As we grow up, we tend to the inner child -- one that loves roses and leaves and press them in books, one who loves the idea of being in love and one who is yet to be caught up in the social humdrum.

The collection was a looking back of sorts at a time when we were naive, little princesses with little or no care in the world.

What was your childhood like?

Like any other child, I suppose (growing in the '80s). I was born and raised in Kolkata, playing football and reading Chacha Chaudhary and Tinkle and am the youngest of three sisters.
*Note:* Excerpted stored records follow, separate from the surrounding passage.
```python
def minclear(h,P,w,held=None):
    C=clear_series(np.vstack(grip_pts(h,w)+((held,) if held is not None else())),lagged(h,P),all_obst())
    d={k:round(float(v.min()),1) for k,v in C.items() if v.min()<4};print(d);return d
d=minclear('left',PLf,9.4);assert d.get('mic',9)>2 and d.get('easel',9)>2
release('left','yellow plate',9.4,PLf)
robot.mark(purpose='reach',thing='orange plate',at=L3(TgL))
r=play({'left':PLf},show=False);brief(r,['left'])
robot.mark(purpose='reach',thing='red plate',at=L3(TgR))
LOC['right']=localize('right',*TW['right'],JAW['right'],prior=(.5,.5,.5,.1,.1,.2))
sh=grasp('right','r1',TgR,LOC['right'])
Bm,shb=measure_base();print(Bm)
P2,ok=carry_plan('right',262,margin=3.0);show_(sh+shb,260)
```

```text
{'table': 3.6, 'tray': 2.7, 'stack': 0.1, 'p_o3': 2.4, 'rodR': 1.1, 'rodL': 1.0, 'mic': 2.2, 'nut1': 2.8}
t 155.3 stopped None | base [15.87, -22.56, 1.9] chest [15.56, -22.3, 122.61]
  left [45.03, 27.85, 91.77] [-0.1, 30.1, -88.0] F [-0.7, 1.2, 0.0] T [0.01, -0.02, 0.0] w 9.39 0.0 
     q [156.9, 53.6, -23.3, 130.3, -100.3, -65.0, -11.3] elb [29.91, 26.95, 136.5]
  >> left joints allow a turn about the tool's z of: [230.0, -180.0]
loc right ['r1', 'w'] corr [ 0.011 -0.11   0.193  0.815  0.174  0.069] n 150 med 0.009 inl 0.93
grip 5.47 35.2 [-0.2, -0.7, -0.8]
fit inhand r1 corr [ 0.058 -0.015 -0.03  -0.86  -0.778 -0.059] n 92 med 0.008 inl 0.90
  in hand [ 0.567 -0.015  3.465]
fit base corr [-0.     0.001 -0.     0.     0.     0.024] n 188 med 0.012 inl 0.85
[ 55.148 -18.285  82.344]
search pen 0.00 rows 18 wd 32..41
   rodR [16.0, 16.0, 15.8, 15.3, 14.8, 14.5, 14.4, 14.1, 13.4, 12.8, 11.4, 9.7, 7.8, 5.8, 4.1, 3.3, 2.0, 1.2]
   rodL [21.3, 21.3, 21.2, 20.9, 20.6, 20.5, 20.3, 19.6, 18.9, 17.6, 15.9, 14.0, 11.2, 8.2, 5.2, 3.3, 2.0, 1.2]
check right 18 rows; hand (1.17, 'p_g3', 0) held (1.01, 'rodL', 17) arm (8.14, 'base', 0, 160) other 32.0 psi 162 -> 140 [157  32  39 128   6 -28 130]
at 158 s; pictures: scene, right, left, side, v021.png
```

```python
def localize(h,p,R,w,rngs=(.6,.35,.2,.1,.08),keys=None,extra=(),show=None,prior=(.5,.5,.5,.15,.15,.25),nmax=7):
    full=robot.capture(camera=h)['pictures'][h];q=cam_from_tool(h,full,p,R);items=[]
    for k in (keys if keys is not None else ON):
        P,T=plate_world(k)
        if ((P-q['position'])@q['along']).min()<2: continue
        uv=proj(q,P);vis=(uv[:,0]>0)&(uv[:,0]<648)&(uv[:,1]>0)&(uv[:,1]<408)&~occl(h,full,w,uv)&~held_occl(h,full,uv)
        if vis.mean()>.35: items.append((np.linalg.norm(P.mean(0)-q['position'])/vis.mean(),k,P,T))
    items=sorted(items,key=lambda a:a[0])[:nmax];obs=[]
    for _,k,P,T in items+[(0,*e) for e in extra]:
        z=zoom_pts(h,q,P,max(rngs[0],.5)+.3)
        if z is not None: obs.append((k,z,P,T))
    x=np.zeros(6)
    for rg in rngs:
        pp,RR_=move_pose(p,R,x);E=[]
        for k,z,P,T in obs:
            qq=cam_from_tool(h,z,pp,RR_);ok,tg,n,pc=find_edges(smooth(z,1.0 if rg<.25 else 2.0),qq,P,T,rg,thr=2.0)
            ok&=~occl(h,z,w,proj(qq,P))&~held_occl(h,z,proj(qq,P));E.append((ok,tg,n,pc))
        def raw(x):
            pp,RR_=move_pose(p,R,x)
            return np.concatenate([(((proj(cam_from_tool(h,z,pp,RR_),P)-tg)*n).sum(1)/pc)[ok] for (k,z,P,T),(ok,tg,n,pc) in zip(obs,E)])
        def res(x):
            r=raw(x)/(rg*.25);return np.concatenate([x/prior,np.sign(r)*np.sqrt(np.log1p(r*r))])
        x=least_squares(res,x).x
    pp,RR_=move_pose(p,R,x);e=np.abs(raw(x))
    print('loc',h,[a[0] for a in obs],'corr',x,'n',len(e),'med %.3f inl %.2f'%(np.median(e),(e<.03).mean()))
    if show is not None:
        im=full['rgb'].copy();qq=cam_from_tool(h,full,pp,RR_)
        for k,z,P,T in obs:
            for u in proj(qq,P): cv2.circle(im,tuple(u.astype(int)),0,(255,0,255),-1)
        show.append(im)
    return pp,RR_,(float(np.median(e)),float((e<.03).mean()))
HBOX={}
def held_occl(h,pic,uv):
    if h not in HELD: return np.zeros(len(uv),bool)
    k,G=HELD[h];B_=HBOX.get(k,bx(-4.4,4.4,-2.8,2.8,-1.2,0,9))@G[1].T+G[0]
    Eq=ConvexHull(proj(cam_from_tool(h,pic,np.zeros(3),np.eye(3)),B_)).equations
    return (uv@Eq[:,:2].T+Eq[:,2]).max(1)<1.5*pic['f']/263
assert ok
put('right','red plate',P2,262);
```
As a people, Kolkatans are very passionate about anything they do -- be it our trams or football or our books. So there is nothing average that we like to do. Every Kolkatan is passionate about something and this was the mood around which that I grew up with.

It was partly because I was in Kolkata (and in part because of my parents) that I got more liberties than a normal Marwari girl ever could dream of.

My parents have been very giving and extremely supportive in what the three of us did.

So even though all of us were fairly good at academics, none of us have taken the stereotypical path. All of us are designers -- I turned to jewellery, Suruchi to interior designing and Anamika (Khanna) became a fashion designer.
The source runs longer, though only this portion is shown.